Они посмотрели друг другу в глаза и одновременно перевели взгляд на револьвер, лежавший на дневнике, рядом со стаканом молока — напоминанием обо всем, что Хавьер совершил и что потерял.

— Выбор за вами, — сказал Хулио. — Это единственный способ поставить в этом деле точку и навсегда забыть о нем.

Ладони у Фалькона взмокли, пот побежал по его лбу. И откуда в нем столько жидкости? Он взял револьвер, отщелкнул магазин, убедился, что там нет ни одного пустого гнезда, снял оружие с предохранителя и дрожавшей рукой поднес его к виску. В этот момент самоубийство казалось ему неплохим выходом. Простейшим решением перед лицом внезапно возникшей пустоты. Его прошлое было перечеркнуто, а будущее представлялось зыбким и смутным. Любовь отца… ее никогда и не было. Только ненависть, которую он, Хавьер, подпитывал… самим своим существованием. К тому же… кто он теперь? Может ли он считать себя Хавьером Фальконом? В нем не осталось никаких скреп, кроме чувства вины и горя; выдерни их, и он распадется на части. Но вот появился шанс разом со всем покончить. Одним легким нажатием на спусковой крючок он может разнести вдребезги вместилище своей муки.

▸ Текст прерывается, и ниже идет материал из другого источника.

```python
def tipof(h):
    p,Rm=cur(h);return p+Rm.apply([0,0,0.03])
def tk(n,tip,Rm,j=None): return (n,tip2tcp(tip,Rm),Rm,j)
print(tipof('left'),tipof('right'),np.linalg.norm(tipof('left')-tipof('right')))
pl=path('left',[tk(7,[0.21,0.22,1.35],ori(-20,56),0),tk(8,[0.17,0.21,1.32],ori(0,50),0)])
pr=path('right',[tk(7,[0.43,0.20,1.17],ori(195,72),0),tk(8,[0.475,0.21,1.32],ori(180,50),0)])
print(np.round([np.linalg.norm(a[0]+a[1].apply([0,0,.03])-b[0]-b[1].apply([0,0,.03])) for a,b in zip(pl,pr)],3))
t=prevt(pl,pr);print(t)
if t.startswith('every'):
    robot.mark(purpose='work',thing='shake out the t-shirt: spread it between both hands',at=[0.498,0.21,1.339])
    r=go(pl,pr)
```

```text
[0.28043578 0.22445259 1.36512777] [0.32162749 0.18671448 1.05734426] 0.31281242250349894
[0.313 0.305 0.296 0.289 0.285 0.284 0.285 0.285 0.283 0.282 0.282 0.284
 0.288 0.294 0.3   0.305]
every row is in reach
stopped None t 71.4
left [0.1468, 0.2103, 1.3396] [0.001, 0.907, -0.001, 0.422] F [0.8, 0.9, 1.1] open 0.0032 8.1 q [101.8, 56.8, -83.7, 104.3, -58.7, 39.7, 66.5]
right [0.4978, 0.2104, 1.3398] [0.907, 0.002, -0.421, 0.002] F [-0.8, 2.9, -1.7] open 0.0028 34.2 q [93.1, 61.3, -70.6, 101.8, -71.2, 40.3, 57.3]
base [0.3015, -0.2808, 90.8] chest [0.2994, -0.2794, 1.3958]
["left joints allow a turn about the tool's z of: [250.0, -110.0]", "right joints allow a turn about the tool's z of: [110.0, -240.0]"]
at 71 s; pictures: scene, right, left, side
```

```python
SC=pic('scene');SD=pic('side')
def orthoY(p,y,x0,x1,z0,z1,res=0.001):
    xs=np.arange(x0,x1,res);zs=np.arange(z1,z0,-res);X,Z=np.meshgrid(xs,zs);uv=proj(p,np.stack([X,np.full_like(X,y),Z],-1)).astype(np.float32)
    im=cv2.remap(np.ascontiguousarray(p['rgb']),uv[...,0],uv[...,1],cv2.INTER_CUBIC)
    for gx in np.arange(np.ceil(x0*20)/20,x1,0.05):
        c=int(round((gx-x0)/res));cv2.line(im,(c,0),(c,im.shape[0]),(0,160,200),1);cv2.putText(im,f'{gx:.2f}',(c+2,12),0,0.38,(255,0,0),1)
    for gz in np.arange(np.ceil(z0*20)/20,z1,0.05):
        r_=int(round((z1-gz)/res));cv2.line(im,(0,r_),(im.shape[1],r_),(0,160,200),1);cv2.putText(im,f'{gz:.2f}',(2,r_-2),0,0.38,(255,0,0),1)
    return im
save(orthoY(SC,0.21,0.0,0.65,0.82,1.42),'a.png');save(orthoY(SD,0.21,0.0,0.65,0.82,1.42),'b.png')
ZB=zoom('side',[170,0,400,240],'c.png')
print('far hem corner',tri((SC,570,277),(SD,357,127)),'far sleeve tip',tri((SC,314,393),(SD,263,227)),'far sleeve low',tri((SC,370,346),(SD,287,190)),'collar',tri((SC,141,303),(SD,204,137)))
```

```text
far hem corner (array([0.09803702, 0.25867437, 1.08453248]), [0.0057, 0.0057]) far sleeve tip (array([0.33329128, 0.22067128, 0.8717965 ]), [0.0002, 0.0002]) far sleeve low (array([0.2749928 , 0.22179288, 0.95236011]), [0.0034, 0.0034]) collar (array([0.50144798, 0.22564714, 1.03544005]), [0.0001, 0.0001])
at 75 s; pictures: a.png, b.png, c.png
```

Вдруг в его памяти что-то раскрылось, и он вспомнил тот поцелуй, тот мягкий нажим маминых губ, которым она благословила сына навеки. Хавьер вдруг осознал, кто он, ощутил в себе того мальчика, каким был для нее. Спутанный узел его мыслей чуть-чуть распустился, и он различил концы, за которые можно потянуть.

С его души свалилась хотя бы часть груза: он не имел ничего общего с человеком, которого считал своим отцом, и все же… Между ними существовала какая-то связь… но какая? Неужели все так примитивно, как утверждает Хулио? Неужели Хавьер служил отцу постоянным напоминанием обо всех его неудачах? Неужели он стал символом ненависти? Или последний поступок отца был таким же неоднозначным, как и человеческая натура вообще? Наши насущные потребности делают нас слабыми. Жизненные невзгоды толкают нас по пути предательства к никчемности и подлости, но не исчезает тяга к тому, что представляло собой истинную ценность: Рауля к Артуро, Рамона к Кармен, Франсиско Фалькона к Хавьеру.